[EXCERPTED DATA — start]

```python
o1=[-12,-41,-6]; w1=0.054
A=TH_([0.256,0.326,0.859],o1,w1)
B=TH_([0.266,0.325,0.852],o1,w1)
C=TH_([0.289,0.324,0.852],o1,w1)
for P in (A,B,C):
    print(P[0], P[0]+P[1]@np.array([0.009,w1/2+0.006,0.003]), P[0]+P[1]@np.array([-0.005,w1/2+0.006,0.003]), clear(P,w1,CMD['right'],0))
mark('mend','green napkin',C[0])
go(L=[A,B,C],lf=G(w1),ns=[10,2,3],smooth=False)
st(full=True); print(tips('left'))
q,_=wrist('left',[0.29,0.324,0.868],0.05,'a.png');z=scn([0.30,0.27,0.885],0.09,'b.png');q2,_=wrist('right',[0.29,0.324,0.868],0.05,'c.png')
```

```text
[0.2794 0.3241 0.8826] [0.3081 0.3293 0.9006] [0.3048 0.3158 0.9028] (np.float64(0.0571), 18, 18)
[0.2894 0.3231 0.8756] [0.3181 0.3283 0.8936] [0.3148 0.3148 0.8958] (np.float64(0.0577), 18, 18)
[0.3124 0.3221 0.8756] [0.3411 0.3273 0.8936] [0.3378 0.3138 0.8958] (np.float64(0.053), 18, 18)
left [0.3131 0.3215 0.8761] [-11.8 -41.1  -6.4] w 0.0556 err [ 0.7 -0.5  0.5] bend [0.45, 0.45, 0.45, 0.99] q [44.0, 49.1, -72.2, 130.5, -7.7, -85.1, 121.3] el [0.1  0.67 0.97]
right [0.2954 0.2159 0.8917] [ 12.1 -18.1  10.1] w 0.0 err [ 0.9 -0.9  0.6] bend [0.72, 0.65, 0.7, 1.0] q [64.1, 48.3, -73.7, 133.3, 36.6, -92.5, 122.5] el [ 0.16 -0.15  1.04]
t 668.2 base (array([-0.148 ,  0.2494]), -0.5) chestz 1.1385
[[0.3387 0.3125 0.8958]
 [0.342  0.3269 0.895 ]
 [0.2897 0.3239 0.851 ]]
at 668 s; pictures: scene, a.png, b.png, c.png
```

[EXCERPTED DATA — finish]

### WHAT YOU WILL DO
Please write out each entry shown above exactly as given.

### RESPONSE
```python
o1=[-12,-41,-6]; w1=0.054
A=TH_([0.256,0.326,0.859],o1,w1)
B=TH_([0.266,0.325,0.852],o1,w1)
C=TH_([0.289,0.324,0.852],o1,w1)
for P in (A,B,C):
    print(P[0], P[0]+P[1]@np.array([0.009,w1/2+0.006,0.003]), P[0]+P[1]@np.array([-0.005,w1/2+0.006,0.003]), clear(P,w1,CMD['right'],0))
mark('mend','green napkin',C[0])
go(L=[A,B,C],lf=G(w1),ns=[10,2,3],smooth=False)
st(full=True); print(tips('left'))
q,_=wrist('left',[0.29,0.324,0.868],0.05,'a.png');z=scn([0.30,0.27,0.885],0.09,'b.png');q2,_=wrist('right',[0.29,0.324,0.868],0.05,'c.png')
```

```text
[0.2794 0.3241 0.8826] [0.3081 0.3293 0.9006] [0.3048 0.3158 0.9028] (np.float64(0.0571), 18, 18)
[0.2894 0.3231 0.8756] [0.3181 0.3283 0.8936] [0.3148 0.3148 0.8958] (np.float64(0.0577), 18, 18)
[0.3124 0.3221 0.8756] [0.3411 0.3273 0.8936] [0.3378 0.3138 0.8958] (np.float64(0.053), 18, 18)
left [0.3131 0.3215 0.8761] [-11.8 -41.1  -6.4] w 0.0556 err [ 0.7 -0.5  0.5] bend [0.45, 0.45, 0.45, 0.99] q [44.0, 49.1, -72.2, 130.5, -7.7, -85.1, 121.3] el [0.1  0.67 0.97]
right [0.2954 0.2159 0.8917] [ 12.1 -18.1  10.1] w 0.0 err [ 0.9 -0.9  0.6] bend [0.72, 0.65, 0.7, 1.0] q [64.1, 48.3, -73.7, 133.3, 36.6, -92.5, 122.5] el [ 0.16 -0.15  1.04]
t 668.2 base (array([-0.148 ,  0.2494]), -0.5) chestz 1.1385
[[0.3387 0.3125 0.8958]
 [0.342  0.3269 0.895 ]
 [0.2897 0.3239 0.851 ]]
at 668 s; pictures: scene, a.png, b.png, c.png
```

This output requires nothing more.